司馬遼太郎が考えたこと(新潮社刊)11に次の文あり。現在の日本の汚職というのは構造化しています。役人や代議士、あるいは市会議員や県会議員までもがアジア化(シナの役人・賄賂制)しているようです。
 公共の十水事業における談合などが問題になっていますが、江戸時代の土木というのは、宝暦の木曽川の冶水工事は江戸幕府が薩摩藩にただでやらせたものでした。薩摩藩をほとんど疲弊さすまでにやらせたわけでしょう。薩摩藩は、自領と何の関係もない濃尾平野の治水をして、伊勢までにいたる三百余カ村をうるおすことになります。費用は全額薩摩藩負担で、予算は二十万両ほどでした。それが結果としては四十万両になり、藩に損害をかけたというので、総奉行平田靫負以下五十一人の藩士が工事がおわってから現場で切腹します。これが、江戸期の役人道でしたし、土木工事でした。
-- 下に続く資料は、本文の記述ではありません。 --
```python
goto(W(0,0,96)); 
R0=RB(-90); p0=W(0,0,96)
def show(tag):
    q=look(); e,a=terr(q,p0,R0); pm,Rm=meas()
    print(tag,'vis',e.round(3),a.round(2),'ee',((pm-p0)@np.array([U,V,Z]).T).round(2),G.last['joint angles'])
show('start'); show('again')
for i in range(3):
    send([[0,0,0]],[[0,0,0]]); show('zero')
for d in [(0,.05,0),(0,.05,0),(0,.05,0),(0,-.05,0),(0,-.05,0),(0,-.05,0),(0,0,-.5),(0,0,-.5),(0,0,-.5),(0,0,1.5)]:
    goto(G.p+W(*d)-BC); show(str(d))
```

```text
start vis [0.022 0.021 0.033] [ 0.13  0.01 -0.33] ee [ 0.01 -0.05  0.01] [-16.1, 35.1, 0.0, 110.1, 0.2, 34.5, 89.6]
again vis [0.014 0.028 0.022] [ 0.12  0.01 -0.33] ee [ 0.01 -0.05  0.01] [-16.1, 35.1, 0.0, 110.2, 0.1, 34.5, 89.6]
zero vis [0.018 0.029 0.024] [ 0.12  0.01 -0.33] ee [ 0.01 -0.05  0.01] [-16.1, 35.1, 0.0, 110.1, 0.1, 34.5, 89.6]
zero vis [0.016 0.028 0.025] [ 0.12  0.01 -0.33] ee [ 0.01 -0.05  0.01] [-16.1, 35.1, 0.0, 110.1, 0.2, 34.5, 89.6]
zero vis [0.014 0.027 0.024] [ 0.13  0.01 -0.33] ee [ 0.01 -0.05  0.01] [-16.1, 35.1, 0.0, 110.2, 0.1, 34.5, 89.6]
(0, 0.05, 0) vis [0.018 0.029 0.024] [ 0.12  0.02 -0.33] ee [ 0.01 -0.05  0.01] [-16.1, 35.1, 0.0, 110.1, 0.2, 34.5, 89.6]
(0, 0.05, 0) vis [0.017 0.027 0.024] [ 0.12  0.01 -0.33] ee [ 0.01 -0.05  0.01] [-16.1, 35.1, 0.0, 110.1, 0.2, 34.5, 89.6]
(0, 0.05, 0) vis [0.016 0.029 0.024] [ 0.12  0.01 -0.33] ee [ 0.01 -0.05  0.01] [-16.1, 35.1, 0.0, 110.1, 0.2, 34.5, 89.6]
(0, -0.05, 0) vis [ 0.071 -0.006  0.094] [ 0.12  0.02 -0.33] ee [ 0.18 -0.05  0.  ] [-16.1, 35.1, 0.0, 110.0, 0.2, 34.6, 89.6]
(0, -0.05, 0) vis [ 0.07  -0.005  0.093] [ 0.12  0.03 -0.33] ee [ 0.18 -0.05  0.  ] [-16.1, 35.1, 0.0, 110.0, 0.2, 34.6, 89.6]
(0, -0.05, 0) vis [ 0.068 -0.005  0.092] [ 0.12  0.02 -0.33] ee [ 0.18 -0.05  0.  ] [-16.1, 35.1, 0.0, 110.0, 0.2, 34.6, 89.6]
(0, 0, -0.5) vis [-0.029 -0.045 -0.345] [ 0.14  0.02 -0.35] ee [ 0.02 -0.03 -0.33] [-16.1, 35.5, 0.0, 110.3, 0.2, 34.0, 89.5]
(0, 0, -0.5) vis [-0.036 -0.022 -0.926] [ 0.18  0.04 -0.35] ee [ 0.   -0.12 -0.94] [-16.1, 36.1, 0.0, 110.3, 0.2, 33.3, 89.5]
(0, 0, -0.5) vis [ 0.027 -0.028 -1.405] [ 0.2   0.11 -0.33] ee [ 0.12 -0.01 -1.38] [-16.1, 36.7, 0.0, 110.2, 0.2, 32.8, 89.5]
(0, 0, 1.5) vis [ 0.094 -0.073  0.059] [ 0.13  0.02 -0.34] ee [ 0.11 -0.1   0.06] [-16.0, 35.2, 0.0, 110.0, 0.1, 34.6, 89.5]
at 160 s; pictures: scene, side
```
 明治になると、徳川慶喜はいっさいの什器、宝物、兵器を置いたまま風呂敷包み一つで実家の水戸へ帰ってゆく。そのあとに天皇がお入りになった。でも徳川家の財産を相続したという考えは、だれも持ちません。要するに.百姓を搾った金で出来あがったわけですから、江戸城もそうやって交替しました。
 小さなお城はどうなんでしょうか。松山城などは、もともとは秀吉の部将の加藤嘉明が一所懸命につくった名城です。市街地のちょっとした丘の上にあります。石を運んだりいろいろやるのは、全部侍だったんです。もちろん百姓もやりましたが、侍がモッコを担いだんです。
それは高知城もそうでした。山内家が高知に入って、高知城を興すときも、百々越前という設計の上手な人が雇われて設計をやり、山内家は身分の上下なしにモッコを担いだ。松山城の場合、城主嘉明の奥さんが景気づけのために路上で握り飯をつくって働いている者にふるまったそうです。
築城ばかりではない。一旦緩急あればと読み代えよ。
市長たるもの、その女房は部下を動かすためには汗を出し身銭を切れと教えているゾ。